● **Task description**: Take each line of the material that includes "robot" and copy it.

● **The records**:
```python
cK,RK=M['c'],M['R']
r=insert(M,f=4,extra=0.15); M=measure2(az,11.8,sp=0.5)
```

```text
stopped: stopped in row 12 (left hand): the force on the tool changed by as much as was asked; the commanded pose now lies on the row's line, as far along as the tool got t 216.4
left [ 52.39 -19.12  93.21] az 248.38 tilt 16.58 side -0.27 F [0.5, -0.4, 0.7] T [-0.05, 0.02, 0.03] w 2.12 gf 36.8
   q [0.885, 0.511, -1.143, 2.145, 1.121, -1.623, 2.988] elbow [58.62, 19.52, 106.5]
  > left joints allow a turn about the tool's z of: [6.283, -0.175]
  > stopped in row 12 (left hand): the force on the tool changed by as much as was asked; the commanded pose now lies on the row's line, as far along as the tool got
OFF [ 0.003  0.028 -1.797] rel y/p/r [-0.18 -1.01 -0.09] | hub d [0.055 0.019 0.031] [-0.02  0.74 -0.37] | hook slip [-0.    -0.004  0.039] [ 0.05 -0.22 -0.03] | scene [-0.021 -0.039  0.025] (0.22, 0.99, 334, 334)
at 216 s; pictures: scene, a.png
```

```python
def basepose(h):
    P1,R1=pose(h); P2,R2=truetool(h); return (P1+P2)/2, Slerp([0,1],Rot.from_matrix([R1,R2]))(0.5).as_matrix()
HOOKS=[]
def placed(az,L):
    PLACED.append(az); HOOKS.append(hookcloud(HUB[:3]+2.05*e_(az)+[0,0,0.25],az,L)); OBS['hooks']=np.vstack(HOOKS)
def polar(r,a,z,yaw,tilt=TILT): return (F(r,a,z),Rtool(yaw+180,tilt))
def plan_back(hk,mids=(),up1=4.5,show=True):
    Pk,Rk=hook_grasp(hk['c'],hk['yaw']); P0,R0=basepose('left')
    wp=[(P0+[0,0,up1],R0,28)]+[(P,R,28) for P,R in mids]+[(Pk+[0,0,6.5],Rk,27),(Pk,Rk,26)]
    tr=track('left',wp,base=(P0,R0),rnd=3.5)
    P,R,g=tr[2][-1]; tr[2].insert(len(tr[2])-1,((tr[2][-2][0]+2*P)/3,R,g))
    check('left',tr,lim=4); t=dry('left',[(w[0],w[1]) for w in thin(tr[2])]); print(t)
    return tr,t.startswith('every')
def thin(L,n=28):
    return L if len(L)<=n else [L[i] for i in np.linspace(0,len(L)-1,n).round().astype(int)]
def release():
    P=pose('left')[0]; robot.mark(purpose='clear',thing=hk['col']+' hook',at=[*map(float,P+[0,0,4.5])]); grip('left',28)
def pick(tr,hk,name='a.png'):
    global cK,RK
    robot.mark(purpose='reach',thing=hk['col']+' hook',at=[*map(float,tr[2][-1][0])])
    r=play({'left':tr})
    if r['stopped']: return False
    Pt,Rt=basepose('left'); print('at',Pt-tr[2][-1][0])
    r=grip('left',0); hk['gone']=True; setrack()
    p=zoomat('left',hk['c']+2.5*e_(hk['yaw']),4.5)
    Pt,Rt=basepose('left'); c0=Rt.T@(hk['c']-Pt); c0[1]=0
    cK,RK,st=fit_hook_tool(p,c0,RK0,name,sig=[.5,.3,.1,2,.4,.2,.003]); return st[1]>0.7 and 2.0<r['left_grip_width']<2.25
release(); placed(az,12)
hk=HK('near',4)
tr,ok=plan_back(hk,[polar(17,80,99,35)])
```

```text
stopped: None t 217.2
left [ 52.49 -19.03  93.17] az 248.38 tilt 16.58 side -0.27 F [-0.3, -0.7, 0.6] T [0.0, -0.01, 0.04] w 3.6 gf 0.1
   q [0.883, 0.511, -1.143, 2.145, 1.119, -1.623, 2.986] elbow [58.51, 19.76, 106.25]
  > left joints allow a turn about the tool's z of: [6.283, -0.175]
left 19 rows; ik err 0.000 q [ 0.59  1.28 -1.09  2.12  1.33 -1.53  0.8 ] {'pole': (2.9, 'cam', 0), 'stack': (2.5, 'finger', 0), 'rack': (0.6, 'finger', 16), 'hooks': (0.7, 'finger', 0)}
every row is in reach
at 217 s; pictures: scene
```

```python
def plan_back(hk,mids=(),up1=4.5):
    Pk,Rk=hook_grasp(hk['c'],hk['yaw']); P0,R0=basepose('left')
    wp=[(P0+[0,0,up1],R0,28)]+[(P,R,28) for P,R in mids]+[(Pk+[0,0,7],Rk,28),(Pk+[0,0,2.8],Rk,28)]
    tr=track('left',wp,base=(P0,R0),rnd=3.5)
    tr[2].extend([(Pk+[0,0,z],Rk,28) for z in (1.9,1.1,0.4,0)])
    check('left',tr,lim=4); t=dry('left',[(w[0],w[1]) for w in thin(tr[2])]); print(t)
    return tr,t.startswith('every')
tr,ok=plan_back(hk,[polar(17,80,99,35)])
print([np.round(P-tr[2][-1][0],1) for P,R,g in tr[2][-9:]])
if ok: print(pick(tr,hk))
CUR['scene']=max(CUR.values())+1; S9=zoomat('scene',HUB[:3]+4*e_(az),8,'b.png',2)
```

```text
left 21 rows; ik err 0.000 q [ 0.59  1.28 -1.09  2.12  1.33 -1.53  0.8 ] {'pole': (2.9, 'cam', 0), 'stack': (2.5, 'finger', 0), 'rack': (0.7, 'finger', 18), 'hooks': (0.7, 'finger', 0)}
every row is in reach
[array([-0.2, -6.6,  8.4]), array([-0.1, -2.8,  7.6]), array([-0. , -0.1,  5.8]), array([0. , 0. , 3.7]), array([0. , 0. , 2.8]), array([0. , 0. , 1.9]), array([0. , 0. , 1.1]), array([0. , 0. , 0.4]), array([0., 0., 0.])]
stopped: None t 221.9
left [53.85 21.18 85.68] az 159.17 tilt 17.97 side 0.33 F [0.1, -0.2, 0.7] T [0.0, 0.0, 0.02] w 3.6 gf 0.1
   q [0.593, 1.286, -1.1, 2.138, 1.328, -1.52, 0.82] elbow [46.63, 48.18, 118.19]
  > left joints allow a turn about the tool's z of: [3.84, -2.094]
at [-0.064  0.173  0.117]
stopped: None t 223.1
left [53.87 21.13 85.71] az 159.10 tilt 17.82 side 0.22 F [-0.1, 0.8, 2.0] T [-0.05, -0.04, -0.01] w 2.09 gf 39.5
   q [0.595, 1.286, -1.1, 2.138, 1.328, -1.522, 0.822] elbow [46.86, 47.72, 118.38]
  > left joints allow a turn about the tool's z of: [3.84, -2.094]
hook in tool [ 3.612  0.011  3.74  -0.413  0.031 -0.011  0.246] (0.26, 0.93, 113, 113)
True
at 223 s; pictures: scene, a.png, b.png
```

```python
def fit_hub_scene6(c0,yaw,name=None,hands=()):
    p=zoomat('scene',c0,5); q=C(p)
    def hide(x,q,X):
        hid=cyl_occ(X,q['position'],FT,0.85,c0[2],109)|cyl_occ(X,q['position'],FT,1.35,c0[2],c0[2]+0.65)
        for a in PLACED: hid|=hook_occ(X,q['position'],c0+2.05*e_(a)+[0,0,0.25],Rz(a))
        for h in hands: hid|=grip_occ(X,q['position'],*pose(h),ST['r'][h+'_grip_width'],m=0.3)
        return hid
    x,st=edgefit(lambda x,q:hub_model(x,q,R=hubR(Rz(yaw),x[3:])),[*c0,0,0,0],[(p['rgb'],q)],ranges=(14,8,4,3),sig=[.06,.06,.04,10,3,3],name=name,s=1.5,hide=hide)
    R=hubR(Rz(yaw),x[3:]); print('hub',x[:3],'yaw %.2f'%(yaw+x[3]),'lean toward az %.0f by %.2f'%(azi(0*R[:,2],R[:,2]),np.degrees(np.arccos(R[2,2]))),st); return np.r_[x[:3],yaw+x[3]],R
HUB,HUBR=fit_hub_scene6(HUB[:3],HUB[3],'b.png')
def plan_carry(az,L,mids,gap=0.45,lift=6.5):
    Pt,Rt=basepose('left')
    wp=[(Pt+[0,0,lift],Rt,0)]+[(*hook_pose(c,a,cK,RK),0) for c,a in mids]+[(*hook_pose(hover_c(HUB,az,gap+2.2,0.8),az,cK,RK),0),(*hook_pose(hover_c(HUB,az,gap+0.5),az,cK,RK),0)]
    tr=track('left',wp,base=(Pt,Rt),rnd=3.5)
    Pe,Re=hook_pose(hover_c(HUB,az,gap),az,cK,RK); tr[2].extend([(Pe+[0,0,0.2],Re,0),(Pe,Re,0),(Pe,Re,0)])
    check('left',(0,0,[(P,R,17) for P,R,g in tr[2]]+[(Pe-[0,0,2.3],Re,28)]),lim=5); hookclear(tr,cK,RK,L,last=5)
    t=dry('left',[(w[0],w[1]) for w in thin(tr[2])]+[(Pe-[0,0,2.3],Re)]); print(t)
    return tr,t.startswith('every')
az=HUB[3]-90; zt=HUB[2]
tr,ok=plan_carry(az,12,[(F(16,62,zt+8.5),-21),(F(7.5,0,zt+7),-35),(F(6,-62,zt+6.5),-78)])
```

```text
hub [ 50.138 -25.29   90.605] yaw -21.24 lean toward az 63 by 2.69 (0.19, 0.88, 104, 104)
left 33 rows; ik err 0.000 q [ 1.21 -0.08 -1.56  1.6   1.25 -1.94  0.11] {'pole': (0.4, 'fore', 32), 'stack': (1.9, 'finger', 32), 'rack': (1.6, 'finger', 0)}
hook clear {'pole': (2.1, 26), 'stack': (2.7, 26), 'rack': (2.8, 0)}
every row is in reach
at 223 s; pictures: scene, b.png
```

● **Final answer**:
    P=pose('left')[0]; robot.mark(purpose='clear',thing=hk['col']+' hook',at=[*map(float,P+[0,0,4.5])]); grip('left',28)
    robot.mark(purpose='reach',thing=hk['col']+' hook',at=[*map(float,tr[2][-1][0])])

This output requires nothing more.